Where things get complicated is when masturbation starts filling a gap. Studies on women in relationships found that when partnered sex was infrequent, unwanted by a partner, or unsatisfying, masturbation frequency went up as a form of compensation. Finnish research similarly found that women who wanted to masturbate more than they currently did reported lower relationship satisfaction. In other words, increased masturbation can sometimes be a signal that something in the relationship needs attention, but it’s a symptom, not a cause.
If your masturbation habits feel like a healthy part of your life alongside a satisfying relationship, they almost certainly are. If they feel like a substitute for connection you’re missing, that’s worth exploring honestly, either on your own or with a partner.

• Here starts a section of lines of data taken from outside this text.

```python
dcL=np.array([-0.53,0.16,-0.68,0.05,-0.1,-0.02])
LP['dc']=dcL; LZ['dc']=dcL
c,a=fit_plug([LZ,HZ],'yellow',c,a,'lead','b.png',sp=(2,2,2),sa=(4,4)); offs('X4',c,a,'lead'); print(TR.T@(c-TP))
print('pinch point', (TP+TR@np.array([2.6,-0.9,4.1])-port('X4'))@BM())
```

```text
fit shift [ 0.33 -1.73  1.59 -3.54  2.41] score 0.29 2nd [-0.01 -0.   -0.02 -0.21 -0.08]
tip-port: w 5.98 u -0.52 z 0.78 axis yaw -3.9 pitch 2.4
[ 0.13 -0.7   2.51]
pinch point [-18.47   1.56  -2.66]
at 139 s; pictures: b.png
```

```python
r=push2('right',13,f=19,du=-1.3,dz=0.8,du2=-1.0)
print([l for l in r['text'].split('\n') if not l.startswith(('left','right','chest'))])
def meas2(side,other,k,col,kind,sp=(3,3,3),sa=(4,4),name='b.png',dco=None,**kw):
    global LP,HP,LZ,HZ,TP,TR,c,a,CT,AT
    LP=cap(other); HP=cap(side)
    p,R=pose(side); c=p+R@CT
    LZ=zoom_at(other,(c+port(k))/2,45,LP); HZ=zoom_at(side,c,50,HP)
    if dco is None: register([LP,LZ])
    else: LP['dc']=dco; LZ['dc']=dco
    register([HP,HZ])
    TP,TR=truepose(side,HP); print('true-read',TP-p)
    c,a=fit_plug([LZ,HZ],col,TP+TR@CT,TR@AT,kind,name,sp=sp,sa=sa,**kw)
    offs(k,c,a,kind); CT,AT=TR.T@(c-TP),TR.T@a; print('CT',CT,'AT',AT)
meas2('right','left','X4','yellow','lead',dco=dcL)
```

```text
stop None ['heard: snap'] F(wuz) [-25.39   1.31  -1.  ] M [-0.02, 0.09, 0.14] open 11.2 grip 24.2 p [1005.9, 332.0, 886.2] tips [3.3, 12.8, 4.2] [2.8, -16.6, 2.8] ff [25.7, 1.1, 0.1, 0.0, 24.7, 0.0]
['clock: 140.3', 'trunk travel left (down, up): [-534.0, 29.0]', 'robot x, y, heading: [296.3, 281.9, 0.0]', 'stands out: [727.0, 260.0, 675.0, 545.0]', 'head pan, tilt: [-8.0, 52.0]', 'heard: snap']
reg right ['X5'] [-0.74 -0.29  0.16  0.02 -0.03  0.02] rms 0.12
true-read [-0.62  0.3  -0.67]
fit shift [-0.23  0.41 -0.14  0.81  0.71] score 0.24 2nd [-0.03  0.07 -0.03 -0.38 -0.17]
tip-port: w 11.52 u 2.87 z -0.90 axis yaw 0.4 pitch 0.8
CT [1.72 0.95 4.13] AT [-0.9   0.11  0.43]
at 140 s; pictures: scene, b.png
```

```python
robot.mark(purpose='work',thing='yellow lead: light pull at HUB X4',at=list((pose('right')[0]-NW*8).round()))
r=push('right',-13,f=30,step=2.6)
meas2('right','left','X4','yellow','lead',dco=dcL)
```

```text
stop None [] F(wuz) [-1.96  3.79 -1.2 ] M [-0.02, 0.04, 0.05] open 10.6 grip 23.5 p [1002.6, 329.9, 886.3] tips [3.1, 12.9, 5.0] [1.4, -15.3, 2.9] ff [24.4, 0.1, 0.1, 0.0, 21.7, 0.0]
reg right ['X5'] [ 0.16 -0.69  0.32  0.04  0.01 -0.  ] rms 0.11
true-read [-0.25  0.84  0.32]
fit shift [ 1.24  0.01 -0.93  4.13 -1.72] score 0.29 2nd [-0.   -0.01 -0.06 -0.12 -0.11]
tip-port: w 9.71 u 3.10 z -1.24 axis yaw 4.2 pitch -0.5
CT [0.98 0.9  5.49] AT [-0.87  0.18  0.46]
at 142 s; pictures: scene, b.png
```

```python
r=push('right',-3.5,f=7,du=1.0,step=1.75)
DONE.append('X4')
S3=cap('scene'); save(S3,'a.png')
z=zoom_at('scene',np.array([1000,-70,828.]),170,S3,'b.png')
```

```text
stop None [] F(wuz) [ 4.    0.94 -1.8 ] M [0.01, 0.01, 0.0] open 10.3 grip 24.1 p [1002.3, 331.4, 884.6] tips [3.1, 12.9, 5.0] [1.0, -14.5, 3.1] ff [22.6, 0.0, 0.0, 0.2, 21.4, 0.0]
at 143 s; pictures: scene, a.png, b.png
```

Signs It Might Need Attention
For the vast majority of people, masturbation is a healthy, harmless behavior. But like anything pleasurable, it can occasionally become compulsive. It’s worth reflecting on your habits if masturbation regularly interferes with work, school, or social obligations. The same applies if it causes physical soreness or irritation from excessive friction, if you find yourself unable to stop even when you want to, or if it has become the only way you can manage stress or difficult emotions.
These situations aren’t about masturbation being inherently bad. They point to a pattern where any behavior, whether it’s eating, exercising, gaming, or sex, has started serving as an avoidance mechanism rather than a source of enjoyment. A therapist who specializes in sexual health can help you sort through what’s going on without judgment.